CosmoChord:PolyChord + CosmoMC for cosmological parameter estimation and evidence calculation
Author: Will Handley
ForkedFrom:https://github.com/cmbant/CosmoMC
Homepage:http://polychord.co.uk
https://travis-ci.org/williamjameshandley/CosmoChord.svg?branch=master

Description and installation

CosmoChord is a fork of CosmoMC, which adds nested sampling provided by PolyChord.

Installation procedure:

.. bash::

   git clone https://github.com/williamjameshandley/CosmoChord
   cd CosmoChord
   make
   export OMP_NUM_THREADS=1
   ./cosmomc test.ini

To run, you should add action=5 to your ini file, and include batch3/polychord.ini.
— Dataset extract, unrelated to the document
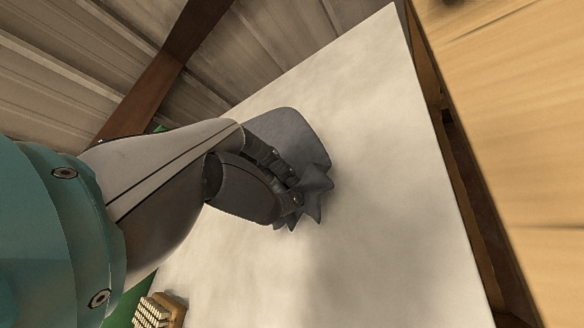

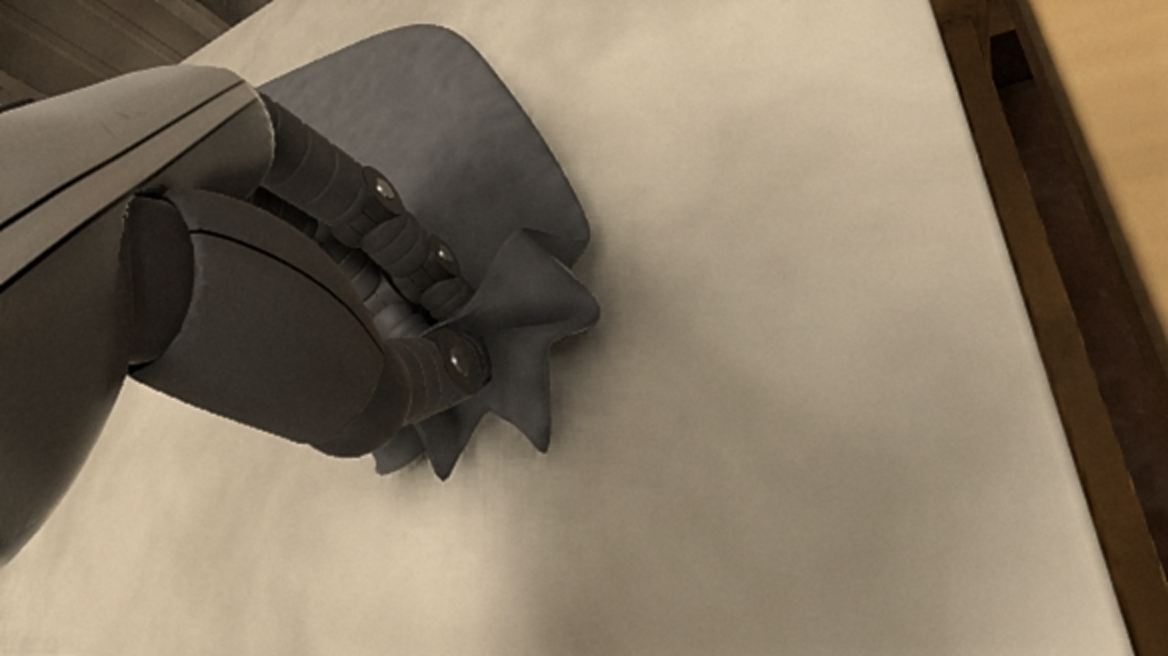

Consider modifying test.ini

Changes

You can see the key changes by running:

.. bash::
   git remote add upstream https://github.com/cmbant/CosmoMC
   git fetch upstream
   git diff --stat upstream/master
   git diff  upstream/master source
   git diff  upstream/master camb


The changes to CosmoMC are minor:

  • Nested sampling heavily samples the tails of the posterior. This means that there need to be more corrections for these regions that are typically unexplored by the default metropolis hastings tool.
  • You should not use openmp parallelisation, as this in inefficient when using PolyChord. Instead, you should use pure MPI parallelisation, and you may use as many cores as you have live points.